EVENTS SINCE THE END OF THE YEAR
Information relating to events since the end of the year is given in the notes to the financial statements.

DIRECTORS
The directors shown below have held office during the whole of the period from 1 June 2024 to the date of this report.

D R Moore
Mr W P B Moore
Mrs K B Coade
C J Foote
L J Matthews

Other changes in directors holding office are as follows:

R K Moore and Mrs L A Moore ceased to be directors after 31 May 2025 but prior to the date of this report.

STATEMENT OF DIRECTORS' RESPONSIBILITIES
The directors are responsible for preparing the Strategic Report, the Report of the Directors and the financial statements in accordance with applicable law and regulations.
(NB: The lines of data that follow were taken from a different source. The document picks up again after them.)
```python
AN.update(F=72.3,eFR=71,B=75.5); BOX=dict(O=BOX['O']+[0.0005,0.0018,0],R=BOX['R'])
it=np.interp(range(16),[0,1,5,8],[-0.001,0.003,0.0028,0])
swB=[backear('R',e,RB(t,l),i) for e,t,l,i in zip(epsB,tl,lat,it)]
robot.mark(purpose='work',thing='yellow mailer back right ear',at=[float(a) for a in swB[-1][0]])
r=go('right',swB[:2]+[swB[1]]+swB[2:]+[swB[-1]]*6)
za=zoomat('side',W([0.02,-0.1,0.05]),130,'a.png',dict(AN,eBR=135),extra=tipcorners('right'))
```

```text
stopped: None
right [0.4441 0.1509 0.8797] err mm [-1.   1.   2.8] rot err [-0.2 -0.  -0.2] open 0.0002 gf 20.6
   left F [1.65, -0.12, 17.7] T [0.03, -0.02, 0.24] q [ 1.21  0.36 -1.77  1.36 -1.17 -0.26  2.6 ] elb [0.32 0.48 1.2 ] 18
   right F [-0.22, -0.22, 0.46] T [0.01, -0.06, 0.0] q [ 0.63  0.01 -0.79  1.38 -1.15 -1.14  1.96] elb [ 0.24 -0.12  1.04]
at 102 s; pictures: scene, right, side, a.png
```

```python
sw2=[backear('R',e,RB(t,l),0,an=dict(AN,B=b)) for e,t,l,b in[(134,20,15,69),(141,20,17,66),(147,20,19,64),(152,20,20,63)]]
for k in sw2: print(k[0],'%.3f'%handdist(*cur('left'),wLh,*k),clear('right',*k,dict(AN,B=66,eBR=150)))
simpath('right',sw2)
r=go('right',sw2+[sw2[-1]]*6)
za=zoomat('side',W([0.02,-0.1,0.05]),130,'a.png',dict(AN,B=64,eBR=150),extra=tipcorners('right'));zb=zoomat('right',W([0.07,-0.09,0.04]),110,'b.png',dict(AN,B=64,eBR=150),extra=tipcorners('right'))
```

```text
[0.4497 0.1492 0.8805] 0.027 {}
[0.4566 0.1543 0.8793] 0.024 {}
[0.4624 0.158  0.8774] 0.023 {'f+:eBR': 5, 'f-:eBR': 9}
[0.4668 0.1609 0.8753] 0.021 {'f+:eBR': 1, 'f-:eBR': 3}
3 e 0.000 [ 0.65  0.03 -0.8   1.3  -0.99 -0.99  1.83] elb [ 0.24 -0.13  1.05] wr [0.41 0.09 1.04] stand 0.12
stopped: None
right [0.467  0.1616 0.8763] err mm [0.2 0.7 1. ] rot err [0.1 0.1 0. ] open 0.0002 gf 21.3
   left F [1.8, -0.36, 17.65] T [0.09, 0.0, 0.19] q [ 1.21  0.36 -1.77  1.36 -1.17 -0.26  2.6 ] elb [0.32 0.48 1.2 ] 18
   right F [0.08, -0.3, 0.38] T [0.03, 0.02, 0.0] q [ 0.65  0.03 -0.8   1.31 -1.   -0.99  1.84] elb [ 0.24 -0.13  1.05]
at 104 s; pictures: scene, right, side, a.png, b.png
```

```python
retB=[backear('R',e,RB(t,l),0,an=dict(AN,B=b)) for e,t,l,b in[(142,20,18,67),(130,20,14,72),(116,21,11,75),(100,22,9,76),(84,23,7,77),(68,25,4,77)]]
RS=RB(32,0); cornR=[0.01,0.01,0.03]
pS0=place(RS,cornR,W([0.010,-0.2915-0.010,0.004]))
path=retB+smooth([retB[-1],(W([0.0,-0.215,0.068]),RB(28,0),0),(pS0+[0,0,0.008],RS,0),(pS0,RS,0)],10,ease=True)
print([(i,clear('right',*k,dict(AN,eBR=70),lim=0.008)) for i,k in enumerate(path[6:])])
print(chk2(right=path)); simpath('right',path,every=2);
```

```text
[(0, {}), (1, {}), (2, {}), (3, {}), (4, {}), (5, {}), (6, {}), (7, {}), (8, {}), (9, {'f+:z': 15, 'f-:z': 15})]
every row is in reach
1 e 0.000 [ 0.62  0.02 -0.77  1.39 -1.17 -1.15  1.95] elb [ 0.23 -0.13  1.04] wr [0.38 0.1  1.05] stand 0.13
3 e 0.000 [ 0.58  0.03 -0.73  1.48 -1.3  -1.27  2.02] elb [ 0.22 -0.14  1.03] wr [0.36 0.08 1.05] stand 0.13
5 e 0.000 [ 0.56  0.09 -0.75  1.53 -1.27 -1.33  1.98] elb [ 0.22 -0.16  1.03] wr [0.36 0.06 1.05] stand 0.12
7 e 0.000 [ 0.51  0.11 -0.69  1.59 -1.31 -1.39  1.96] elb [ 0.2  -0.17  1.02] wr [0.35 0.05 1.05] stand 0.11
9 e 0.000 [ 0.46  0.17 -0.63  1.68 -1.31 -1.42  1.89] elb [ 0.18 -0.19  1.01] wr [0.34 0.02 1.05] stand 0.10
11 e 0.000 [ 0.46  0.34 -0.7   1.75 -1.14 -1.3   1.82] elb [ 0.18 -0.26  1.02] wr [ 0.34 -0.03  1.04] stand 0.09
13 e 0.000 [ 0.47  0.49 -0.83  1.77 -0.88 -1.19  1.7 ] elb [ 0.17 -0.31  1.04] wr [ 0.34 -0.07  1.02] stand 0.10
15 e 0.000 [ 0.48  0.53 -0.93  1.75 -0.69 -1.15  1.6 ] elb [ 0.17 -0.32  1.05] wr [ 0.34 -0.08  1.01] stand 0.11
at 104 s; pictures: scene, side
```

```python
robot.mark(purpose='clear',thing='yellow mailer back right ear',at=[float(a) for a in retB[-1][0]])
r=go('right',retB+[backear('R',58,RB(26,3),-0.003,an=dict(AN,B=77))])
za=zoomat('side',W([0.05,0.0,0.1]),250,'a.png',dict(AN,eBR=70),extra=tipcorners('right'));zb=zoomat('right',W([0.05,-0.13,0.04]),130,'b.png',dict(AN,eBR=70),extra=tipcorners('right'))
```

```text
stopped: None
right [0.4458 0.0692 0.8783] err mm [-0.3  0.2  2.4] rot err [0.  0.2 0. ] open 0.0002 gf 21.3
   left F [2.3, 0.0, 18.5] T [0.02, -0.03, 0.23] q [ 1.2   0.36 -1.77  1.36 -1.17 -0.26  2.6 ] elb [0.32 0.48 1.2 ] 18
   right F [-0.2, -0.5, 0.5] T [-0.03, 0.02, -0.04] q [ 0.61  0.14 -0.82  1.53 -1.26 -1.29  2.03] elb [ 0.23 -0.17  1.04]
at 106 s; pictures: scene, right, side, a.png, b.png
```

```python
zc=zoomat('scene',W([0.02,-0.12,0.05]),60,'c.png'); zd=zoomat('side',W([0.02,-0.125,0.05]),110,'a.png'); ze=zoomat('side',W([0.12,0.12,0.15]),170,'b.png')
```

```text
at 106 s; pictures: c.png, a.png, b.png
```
Company law requires the directors to prepare financial statements for each financial year. Under that law the directors have elected to prepare the financial statements in accordance with United Kingdom Generally Accepted Accounting Practice (United Kingdom Accounting Standards and applicable law), including Financial Reporting Standard 102 'The Financial Reporting Standard applicable in the UK and Republic of Ireland'. Under company law the directors must not approve the financial statements unless they are satisfied that they give a true and fair view of the state of affairs of the company and of the profit or loss of the company for that period. In preparing these financial statements, the directors are required to:

-select suitable accounting policies and then apply them consistently;
-make judgements and accounting estimates that are reasonable and prudent;
-prepare the financial statements on the going concern basis unless it is inappropriate to presume that the company will continue in business.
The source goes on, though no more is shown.